Function with infinitely many right inverses? I was thinking about a function with infinitely many right inverses but I could not come up with anything.
Does there exist a function with infinitely many right inverses?
 A: For another example let $X$ be any infinite set, and let
$$f:X\times X\to X:\langle x,y\rangle\mapsto y\;.$$
For each $x\in X$ let
$$g_x:X\to X\times X:y\mapsto\langle x,y\rangle\;.$$
Then $g_x$ is a right inverse for $f$ for each $x\in X$. This is one of the most natural constructions. It can be generalized by letting $Y$ be any non-empty set, replacing each instance of $X\times X$ by $X\times Y$, and replacing the range of $f$ and the domain of the functions $g_x$ by $Y$.
A: You need to find a function $f:S\to T$ which is:


*

*surjective (so that a right inverse exists)
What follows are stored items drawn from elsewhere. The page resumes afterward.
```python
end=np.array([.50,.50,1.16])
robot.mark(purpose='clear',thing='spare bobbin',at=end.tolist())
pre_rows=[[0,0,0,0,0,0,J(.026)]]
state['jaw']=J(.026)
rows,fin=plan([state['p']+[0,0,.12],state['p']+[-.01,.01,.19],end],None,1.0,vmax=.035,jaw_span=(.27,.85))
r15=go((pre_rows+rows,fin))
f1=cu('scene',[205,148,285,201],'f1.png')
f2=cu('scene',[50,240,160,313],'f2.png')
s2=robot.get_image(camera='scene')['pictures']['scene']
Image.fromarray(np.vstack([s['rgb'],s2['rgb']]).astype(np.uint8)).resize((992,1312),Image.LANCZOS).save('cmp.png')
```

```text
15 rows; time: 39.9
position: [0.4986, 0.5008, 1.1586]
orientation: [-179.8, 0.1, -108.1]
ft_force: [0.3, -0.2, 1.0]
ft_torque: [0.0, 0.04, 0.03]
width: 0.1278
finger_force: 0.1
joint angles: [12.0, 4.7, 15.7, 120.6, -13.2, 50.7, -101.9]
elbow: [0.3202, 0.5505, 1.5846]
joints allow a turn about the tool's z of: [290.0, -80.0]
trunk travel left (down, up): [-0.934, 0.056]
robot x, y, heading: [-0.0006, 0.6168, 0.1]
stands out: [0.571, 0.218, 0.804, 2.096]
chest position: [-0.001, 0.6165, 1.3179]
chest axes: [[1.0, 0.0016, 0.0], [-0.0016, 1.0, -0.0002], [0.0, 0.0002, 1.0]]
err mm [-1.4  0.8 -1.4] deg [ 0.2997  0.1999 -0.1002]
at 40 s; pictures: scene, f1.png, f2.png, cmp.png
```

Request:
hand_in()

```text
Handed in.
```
*so that there are infinitely many right inverses, either 


*

*for which there is some $y\in T$ with $f^{-1}(y)$ an infinite set 

*or for which there are infinitely many $y\in T$ with $\#f^{-1}(y) \ge 2$



Any function with these two properties will have infinitely many right inverses. A simple example is the trivial function
$$f:\mathbb N\to \{0\}$$
for which the map $$i_n:\{0\}\to\mathbb N\\0\mapsto n$$is a right inverse for every $n\in\mathbb N$.
A: The function
$$f:\mathbb{Z}\to \{0,1\}:x\mapsto \left\{\begin{matrix} 0 \text{ if }x \text{ is even}\\ 1\text{ if }x\text{ is odd}\end{matrix}\right.$$has infinitely many right inverses, since it suffices to map $0$ to an even number and $1$ to an odd one.
Another example is $\sin$, for which any function of the form
$$t\in [-1,1]\mapsto \arcsin(t)+2k\pi $$with $k\in \mathbb{Z}$ is a right inverse. This also works for other trigonometric functions, of course.
A third example would be the floor function $f:\mathbb{R} \to \mathbb{Z} : x\mapsto \lfloor x\rfloor $; here it suffices to map any $m\in \mathbb{Z}$ to any $r\in [m,m+1[$.